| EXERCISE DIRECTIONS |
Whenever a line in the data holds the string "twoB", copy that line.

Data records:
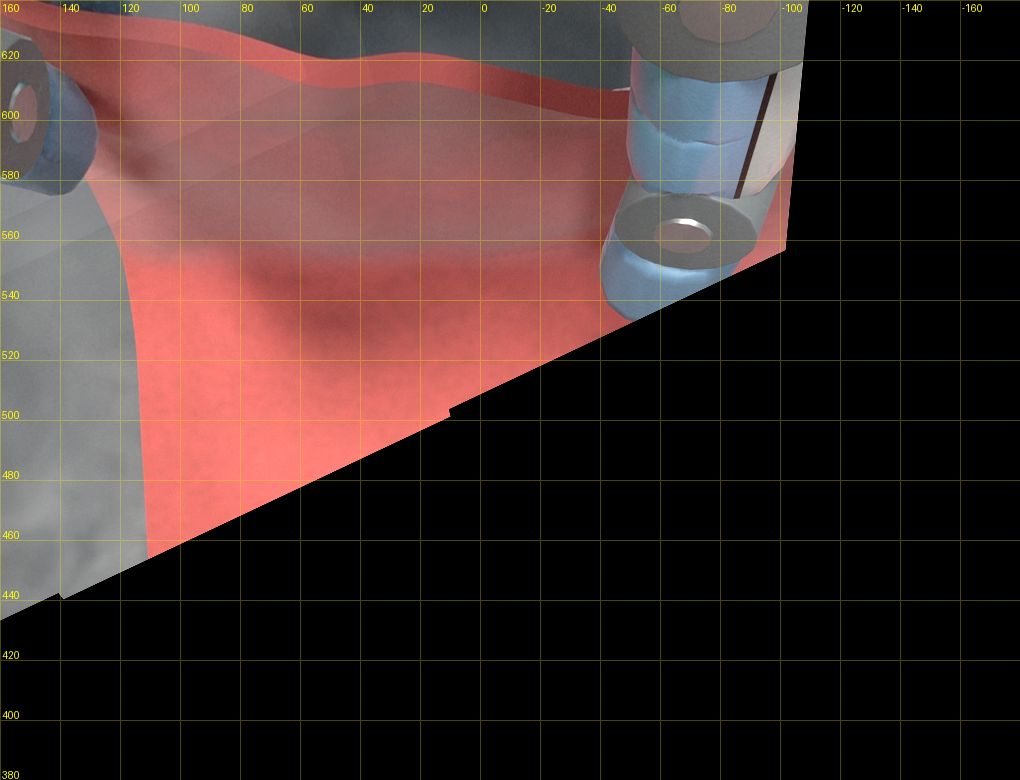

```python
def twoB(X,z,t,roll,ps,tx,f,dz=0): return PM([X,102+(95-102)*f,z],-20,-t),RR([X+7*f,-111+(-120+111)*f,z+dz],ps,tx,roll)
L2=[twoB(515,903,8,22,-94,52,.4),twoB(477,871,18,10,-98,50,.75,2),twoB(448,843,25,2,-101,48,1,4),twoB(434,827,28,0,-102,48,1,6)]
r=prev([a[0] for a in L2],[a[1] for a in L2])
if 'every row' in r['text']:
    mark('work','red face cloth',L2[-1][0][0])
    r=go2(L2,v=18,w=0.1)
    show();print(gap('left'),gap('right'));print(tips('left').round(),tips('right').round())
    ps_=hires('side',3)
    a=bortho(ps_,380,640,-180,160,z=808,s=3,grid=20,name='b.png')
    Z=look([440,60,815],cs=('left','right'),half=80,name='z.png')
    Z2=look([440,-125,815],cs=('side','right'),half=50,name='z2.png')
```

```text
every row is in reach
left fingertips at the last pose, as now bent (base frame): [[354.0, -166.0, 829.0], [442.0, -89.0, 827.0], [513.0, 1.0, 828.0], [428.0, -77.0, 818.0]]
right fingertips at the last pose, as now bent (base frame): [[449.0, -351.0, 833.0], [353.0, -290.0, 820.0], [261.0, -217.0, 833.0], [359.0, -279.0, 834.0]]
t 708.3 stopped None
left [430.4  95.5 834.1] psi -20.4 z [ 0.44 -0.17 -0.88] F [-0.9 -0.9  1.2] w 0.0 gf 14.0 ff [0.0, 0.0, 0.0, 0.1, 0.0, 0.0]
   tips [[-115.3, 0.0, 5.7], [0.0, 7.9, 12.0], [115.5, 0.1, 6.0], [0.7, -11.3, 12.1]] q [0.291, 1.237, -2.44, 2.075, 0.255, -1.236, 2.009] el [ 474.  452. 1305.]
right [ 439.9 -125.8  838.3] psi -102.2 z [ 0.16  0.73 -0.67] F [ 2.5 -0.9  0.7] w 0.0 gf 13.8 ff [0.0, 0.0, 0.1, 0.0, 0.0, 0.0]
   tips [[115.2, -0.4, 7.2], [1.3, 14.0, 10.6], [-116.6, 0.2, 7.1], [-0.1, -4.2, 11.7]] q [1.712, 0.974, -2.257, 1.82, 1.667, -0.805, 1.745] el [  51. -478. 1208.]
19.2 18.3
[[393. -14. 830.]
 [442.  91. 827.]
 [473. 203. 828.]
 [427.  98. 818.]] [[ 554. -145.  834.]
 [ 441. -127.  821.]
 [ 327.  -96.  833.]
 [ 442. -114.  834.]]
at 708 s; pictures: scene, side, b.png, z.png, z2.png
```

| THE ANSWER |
def twoB(X,z,t,roll,ps,tx,f,dz=0): return PM([X,102+(95-102)*f,z],-20,-t),RR([X+7*f,-111+(-120+111)*f,z+dz],ps,tx,roll)
L2=[twoB(515,903,8,22,-94,52,.4),twoB(477,871,18,10,-98,50,.75,2),twoB(448,843,25,2,-101,48,1,4),twoB(434,827,28,0,-102,48,1,6)]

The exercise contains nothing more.